Die Sicht des Deutschen Berufsverbands für Tanzpädagogik und die aktuelle Landesverordnung

Der Deutsche Berufsverband für Tanzpädagogik (DBfT) sieht im künstlerischen Tanz keinen Kontaktsport. Die Abstände könnten „perfekt“ eingehalten werden, der Sektor sei „definitiv kein Treiber der Pandemie“. Laut einer Umfrage unter den Mitgliedern hätten fast alle ein eigenes Hygienekonzept entwickelt und nur fünf Prozent meldeten bislang einen Covid-19-Fall, angeblich aber mit gesicherter Nachverfolgung. 91 Prozent sehen eine Gefahr für die Zukunft ihres Betriebs, sogar 97 Prozent bangen um die gesamte Branche. „Als Folge könnte die flächendeckende künstlerische Vorausbildung, die fester Bestandteil unserer Gesellschaft ist, nicht mehr aufrechterhalten werden.“

In der aktuellen baden-württembergischen Coronaverordnung zählen Tanz- und Ballettschulen eigentlich zu den Einrichtungen, die mindestens im November geschlossen bleiben müssen.
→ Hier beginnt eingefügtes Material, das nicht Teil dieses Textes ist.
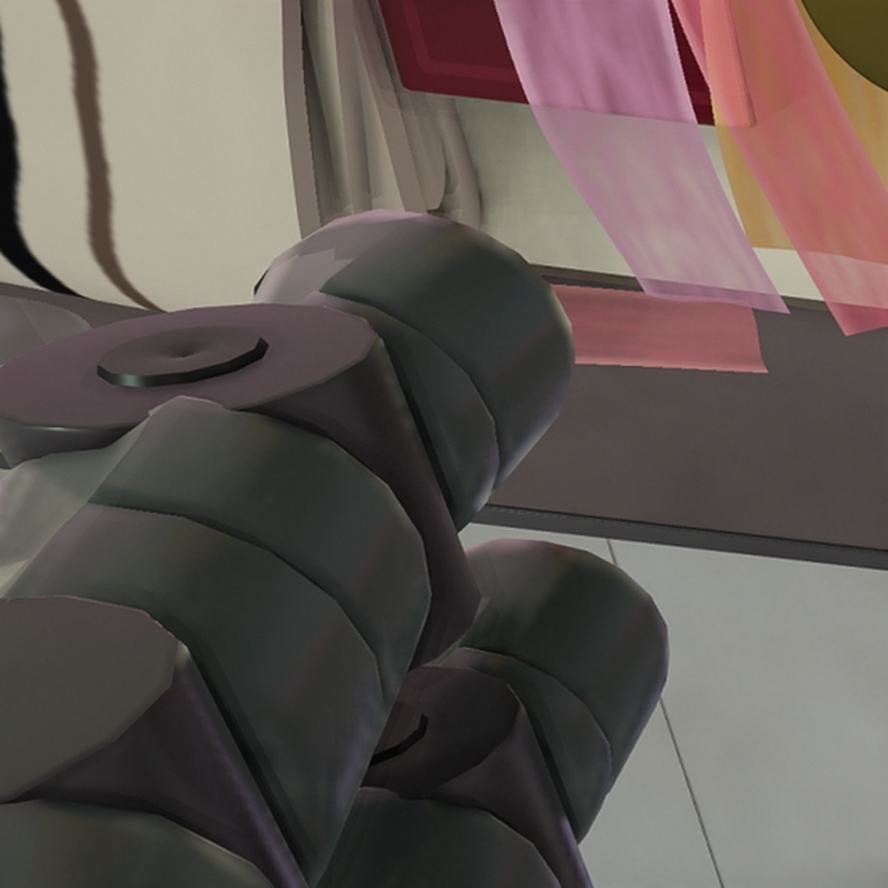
Klingt eindeutig, ist es aber offensichtlich nicht, wie ein Blick in die separate Verordnung zum Betrieb der Musikschulen, Kunstschulen und Jugendkunstschulen auf der Internetseite des Kultusministeriums zeigt. Die sind weiterhin geöffnet, weil sie der „musisch-ästhetischen Bildung und Erziehung“ dienen und damit als „Teil des für die Zukunft der Gesellschaft besonders bedeutsamen Bereichs Schule und Bildung“ gelten. Seit vergangenen Montag steht unter den FAQ, den häufig gestellten Fragen, dass Tanz- und Ballettunterricht in diesen Einrichtungen mit Hygieneregeln erlaubt ist, wenn er zum regulären Angebot gehört. Die Verordnung gilt „nicht nur für alle vom Land Baden-Württemberg geförderten öffentlichen und privaten Musikschulen und Jugendkunstschulen, sondern für alle Musikschulen und Kunstschulen“. Und damit auch für freie Musik- und Kunstschulen, private Musik- und Kunstlehrer sowie soloselbstständige Musik- und Kunstpädagogen. Heißt wohl: Tanz- und Ballettschulen, die diese Kriterien erfüllen, dürfen öffnen, der Rest bleibt zu. Aber auch Backnangs Ordnungsamtschefin Gisela Blumer würde sich von Landesseite „eine weitere Präzisierung wünschen“.